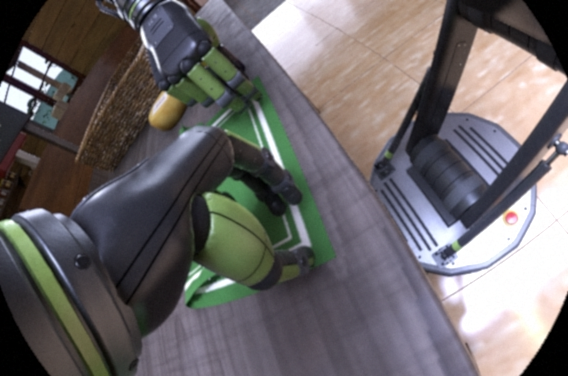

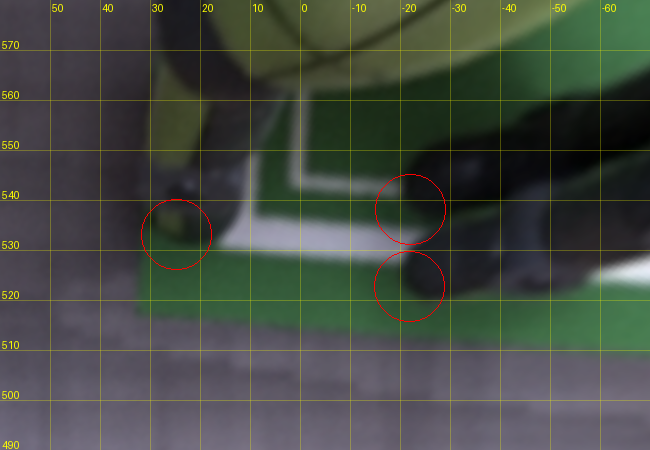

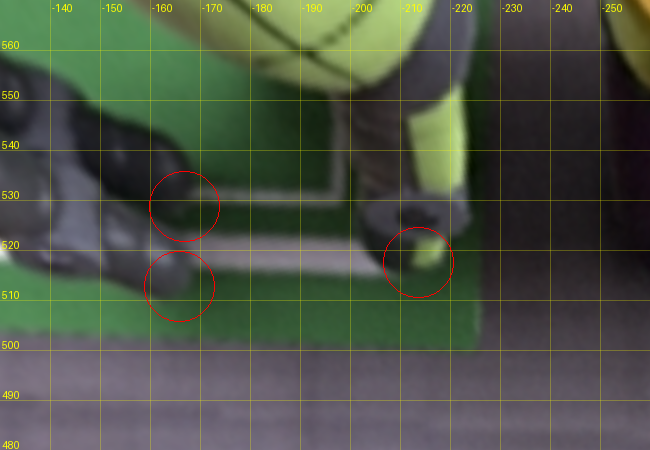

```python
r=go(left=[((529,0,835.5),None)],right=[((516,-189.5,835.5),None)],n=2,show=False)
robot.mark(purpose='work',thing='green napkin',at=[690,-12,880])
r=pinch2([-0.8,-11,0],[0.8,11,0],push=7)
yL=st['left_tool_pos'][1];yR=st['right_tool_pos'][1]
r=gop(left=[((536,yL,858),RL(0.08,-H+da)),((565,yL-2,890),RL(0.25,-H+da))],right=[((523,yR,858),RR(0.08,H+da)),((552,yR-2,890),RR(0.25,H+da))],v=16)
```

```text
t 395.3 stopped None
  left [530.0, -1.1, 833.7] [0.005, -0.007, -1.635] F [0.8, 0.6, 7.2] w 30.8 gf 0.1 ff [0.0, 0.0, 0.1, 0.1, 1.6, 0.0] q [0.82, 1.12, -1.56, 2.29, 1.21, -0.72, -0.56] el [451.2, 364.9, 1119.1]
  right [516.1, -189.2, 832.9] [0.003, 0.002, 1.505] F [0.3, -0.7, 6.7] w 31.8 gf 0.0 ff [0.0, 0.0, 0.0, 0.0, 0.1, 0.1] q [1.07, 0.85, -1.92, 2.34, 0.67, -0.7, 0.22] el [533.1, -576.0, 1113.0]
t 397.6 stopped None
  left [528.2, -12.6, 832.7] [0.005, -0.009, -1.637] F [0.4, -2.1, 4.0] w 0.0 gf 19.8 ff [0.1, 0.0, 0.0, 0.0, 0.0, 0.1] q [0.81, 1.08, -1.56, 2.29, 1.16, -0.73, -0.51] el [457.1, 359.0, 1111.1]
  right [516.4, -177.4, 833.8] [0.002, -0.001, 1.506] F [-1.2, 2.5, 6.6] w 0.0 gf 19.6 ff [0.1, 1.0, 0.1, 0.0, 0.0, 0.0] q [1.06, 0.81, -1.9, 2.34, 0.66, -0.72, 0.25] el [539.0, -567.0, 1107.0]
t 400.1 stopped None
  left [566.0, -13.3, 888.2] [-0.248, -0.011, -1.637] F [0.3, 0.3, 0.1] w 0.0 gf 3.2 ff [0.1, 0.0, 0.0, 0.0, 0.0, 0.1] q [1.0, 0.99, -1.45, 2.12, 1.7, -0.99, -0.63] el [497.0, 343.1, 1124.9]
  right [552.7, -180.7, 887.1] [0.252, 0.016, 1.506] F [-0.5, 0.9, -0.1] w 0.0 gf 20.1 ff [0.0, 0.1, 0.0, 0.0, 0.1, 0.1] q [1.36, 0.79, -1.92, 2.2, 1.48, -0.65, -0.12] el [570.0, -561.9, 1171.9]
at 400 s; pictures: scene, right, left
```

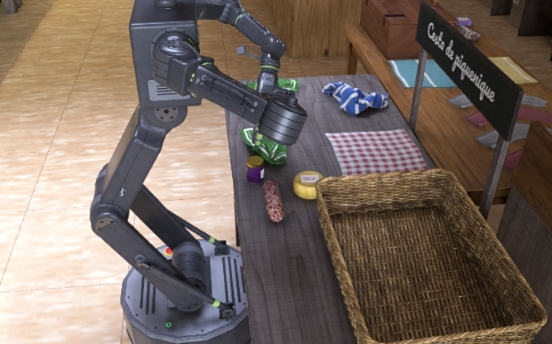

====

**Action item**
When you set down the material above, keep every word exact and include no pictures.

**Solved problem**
```python
r=go(left=[((529,0,835.5),None)],right=[((516,-189.5,835.5),None)],n=2,show=False)
robot.mark(purpose='work',thing='green napkin',at=[690,-12,880])
r=pinch2([-0.8,-11,0],[0.8,11,0],push=7)
yL=st['left_tool_pos'][1];yR=st['right_tool_pos'][1]
r=gop(left=[((536,yL,858),RL(0.08,-H+da)),((565,yL-2,890),RL(0.25,-H+da))],right=[((523,yR,858),RR(0.08,H+da)),((552,yR-2,890),RR(0.25,H+da))],v=16)
```

```text
t 395.3 stopped None
  left [530.0, -1.1, 833.7] [0.005, -0.007, -1.635] F [0.8, 0.6, 7.2] w 30.8 gf 0.1 ff [0.0, 0.0, 0.1, 0.1, 1.6, 0.0] q [0.82, 1.12, -1.56, 2.29, 1.21, -0.72, -0.56] el [451.2, 364.9, 1119.1]
  right [516.1, -189.2, 832.9] [0.003, 0.002, 1.505] F [0.3, -0.7, 6.7] w 31.8 gf 0.0 ff [0.0, 0.0, 0.0, 0.0, 0.1, 0.1] q [1.07, 0.85, -1.92, 2.34, 0.67, -0.7, 0.22] el [533.1, -576.0, 1113.0]
t 397.6 stopped None
  left [528.2, -12.6, 832.7] [0.005, -0.009, -1.637] F [0.4, -2.1, 4.0] w 0.0 gf 19.8 ff [0.1, 0.0, 0.0, 0.0, 0.0, 0.1] q [0.81, 1.08, -1.56, 2.29, 1.16, -0.73, -0.51] el [457.1, 359.0, 1111.1]
  right [516.4, -177.4, 833.8] [0.002, -0.001, 1.506] F [-1.2, 2.5, 6.6] w 0.0 gf 19.6 ff [0.1, 1.0, 0.1, 0.0, 0.0, 0.0] q [1.06, 0.81, -1.9, 2.34, 0.66, -0.72, 0.25] el [539.0, -567.0, 1107.0]
t 400.1 stopped None
  left [566.0, -13.3, 888.2] [-0.248, -0.011, -1.637] F [0.3, 0.3, 0.1] w 0.0 gf 3.2 ff [0.1, 0.0, 0.0, 0.0, 0.0, 0.1] q [1.0, 0.99, -1.45, 2.12, 1.7, -0.99, -0.63] el [497.0, 343.1, 1124.9]
  right [552.7, -180.7, 887.1] [0.252, 0.016, 1.506] F [-0.5, 0.9, -0.1] w 0.0 gf 20.1 ff [0.0, 0.1, 0.0, 0.0, 0.1, 0.1] q [1.36, 0.79, -1.92, 2.2, 1.48, -0.65, -0.12] el [570.0, -561.9, 1171.9]
at 400 s; pictures: scene, right, left
```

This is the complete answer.